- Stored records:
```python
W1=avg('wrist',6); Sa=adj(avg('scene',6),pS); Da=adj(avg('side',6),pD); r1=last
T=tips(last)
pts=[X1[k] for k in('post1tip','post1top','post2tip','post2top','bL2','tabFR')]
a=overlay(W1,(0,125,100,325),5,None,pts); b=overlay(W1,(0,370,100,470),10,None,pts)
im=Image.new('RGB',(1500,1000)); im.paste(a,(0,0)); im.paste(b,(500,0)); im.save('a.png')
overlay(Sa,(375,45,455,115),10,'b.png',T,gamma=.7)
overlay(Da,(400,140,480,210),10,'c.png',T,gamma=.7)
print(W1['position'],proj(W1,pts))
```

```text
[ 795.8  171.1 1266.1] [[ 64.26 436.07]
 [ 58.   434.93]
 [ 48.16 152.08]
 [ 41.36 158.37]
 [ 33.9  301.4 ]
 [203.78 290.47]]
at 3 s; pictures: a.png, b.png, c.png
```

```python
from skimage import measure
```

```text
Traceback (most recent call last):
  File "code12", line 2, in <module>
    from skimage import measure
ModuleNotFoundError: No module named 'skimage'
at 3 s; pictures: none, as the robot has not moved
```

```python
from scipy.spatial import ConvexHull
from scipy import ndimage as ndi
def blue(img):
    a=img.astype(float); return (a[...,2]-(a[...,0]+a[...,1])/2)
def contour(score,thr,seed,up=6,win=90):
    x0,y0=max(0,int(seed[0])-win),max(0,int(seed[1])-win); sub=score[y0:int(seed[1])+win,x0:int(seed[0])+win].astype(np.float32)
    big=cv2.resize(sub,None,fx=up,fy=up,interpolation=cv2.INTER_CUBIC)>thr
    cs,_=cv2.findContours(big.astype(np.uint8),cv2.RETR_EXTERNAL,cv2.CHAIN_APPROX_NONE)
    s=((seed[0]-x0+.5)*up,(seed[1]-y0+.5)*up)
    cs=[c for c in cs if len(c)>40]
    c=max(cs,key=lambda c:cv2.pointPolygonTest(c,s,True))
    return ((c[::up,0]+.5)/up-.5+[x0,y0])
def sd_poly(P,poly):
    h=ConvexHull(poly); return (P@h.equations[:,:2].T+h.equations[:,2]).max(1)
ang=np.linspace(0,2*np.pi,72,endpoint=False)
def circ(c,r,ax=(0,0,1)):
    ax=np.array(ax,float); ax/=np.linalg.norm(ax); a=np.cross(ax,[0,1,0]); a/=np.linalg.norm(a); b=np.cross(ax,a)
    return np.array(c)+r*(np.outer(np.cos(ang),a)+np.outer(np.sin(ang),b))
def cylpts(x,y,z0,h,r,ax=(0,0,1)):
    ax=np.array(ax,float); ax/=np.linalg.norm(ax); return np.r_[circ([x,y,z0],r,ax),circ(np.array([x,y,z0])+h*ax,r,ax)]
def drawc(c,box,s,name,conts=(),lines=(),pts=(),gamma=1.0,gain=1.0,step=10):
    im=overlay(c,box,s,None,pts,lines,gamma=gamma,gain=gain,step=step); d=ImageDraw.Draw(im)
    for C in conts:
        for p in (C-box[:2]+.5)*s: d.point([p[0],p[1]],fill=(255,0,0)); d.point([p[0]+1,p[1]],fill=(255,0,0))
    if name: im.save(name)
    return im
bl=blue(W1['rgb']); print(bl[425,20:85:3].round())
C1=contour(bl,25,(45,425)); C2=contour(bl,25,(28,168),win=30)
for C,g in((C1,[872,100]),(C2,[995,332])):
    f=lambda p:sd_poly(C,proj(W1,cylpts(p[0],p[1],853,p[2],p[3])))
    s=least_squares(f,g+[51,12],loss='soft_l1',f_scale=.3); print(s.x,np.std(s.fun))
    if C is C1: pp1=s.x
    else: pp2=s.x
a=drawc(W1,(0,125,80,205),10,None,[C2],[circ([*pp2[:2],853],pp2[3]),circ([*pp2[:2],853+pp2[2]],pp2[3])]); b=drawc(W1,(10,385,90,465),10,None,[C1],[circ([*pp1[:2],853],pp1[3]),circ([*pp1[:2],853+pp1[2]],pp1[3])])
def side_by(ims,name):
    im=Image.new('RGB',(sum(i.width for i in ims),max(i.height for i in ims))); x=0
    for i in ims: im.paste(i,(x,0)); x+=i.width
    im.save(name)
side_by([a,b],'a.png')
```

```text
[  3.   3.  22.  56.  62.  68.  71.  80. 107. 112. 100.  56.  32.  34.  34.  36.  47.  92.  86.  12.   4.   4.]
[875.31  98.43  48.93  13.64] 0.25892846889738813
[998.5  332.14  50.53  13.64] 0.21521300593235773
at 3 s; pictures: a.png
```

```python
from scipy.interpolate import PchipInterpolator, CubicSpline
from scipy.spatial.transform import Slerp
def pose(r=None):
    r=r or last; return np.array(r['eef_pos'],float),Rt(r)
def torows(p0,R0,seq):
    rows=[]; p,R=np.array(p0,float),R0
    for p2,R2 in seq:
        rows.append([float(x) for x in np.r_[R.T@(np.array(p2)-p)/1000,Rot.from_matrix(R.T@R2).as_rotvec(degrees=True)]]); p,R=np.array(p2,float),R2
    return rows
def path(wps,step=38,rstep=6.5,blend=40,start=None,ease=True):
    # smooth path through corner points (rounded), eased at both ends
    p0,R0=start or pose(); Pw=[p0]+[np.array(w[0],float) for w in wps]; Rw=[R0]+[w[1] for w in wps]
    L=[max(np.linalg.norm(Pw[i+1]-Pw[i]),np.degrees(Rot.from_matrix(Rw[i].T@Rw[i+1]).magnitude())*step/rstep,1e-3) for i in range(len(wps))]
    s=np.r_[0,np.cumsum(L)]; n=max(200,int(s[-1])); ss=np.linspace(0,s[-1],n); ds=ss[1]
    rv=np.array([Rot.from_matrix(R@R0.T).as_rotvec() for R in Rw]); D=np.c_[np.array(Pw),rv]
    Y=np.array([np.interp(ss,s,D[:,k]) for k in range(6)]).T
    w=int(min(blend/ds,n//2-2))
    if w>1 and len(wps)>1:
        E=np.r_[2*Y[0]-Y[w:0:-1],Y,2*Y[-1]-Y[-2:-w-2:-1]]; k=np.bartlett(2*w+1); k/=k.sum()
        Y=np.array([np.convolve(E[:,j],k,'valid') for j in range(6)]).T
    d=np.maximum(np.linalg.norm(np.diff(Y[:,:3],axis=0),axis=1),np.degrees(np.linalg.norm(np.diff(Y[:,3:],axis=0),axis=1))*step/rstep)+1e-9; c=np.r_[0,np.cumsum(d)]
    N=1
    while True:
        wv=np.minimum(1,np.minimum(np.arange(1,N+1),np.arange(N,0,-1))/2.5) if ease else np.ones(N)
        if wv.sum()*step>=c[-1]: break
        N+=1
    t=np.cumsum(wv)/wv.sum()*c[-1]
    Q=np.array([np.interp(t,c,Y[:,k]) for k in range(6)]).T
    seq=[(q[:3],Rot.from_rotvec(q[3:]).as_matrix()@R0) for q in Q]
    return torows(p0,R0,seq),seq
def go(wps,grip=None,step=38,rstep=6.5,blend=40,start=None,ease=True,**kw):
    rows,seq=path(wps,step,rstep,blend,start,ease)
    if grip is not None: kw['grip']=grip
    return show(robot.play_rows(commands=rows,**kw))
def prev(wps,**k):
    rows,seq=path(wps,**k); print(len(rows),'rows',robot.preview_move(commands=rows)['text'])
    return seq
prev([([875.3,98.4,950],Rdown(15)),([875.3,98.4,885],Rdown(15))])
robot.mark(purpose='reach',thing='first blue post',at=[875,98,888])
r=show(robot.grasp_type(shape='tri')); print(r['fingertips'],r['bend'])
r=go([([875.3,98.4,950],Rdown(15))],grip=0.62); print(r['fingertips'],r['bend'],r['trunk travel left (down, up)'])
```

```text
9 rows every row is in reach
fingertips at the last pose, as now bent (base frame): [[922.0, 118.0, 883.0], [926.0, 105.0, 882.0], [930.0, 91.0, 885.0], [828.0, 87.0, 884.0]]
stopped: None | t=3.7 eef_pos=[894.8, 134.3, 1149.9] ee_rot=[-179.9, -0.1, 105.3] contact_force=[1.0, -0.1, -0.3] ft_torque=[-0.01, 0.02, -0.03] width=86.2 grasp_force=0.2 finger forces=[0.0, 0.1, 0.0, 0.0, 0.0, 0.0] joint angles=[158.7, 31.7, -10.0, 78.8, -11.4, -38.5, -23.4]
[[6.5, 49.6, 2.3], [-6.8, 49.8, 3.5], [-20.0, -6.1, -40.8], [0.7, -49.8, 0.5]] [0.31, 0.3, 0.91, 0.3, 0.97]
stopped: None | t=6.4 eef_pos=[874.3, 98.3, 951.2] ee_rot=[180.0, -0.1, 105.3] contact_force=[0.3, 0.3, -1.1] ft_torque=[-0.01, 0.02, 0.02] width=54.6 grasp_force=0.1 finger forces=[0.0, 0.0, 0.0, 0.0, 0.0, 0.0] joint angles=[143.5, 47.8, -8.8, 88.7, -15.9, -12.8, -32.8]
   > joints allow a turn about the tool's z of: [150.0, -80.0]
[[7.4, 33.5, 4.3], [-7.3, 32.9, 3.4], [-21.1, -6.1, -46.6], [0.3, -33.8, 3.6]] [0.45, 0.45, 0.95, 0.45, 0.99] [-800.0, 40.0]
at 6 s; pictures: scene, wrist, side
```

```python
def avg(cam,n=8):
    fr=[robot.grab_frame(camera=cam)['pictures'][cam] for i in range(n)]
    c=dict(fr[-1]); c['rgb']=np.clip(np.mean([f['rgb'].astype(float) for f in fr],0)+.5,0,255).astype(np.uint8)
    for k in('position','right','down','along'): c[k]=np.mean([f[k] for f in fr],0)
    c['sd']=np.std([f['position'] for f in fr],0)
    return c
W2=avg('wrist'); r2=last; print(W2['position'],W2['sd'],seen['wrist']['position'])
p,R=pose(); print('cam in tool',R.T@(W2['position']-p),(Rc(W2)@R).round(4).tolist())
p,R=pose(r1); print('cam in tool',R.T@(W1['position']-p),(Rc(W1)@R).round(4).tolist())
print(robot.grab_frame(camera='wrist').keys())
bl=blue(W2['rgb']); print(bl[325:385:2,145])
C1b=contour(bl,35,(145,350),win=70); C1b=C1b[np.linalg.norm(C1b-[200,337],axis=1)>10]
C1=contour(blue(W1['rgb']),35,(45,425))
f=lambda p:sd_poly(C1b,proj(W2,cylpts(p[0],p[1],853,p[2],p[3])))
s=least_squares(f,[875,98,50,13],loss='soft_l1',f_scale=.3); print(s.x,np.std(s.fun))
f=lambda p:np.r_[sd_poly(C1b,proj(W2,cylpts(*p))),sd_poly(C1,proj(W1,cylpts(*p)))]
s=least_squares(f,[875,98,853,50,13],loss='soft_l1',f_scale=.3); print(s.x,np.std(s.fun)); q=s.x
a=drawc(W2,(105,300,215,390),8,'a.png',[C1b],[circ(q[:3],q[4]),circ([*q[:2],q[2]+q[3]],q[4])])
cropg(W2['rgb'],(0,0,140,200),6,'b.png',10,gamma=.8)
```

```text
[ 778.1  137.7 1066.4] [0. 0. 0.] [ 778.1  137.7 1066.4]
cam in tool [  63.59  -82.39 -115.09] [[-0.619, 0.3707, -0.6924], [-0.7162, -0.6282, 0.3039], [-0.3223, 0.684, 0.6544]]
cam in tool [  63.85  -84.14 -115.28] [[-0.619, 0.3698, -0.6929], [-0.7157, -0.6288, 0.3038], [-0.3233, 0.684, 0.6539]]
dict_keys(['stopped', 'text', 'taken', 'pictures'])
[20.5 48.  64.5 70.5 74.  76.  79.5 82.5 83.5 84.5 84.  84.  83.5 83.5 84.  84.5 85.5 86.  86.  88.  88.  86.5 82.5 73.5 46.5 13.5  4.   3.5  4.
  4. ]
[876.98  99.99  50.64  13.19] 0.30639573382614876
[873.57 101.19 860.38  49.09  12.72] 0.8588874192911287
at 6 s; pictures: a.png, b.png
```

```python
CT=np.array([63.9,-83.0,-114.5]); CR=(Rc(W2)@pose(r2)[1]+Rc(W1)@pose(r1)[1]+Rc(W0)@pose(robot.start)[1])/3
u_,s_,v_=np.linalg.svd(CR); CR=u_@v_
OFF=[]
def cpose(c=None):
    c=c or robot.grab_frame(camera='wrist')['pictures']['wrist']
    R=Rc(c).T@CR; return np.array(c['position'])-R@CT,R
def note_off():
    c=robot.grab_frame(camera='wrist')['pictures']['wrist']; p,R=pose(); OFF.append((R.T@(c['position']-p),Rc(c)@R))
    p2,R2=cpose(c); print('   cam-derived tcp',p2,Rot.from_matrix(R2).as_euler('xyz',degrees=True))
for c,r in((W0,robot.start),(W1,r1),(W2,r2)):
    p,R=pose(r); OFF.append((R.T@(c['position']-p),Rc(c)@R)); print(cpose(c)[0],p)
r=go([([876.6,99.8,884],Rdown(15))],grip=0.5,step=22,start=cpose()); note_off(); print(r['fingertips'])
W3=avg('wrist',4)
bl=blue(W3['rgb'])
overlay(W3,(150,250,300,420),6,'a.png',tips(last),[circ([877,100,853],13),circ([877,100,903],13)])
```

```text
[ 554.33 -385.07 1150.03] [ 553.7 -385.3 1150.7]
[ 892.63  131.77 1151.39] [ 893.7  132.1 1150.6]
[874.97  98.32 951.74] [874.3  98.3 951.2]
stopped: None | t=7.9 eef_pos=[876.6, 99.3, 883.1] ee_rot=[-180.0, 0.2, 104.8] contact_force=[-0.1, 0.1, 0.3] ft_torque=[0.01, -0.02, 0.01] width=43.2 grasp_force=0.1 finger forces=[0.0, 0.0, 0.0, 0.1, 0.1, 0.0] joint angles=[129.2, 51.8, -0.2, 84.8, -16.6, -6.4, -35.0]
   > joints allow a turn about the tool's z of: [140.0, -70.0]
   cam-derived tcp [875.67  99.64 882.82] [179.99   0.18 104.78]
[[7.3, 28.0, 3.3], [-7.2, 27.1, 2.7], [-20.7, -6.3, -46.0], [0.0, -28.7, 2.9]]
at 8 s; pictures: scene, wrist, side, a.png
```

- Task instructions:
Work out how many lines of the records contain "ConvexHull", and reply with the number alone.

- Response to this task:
2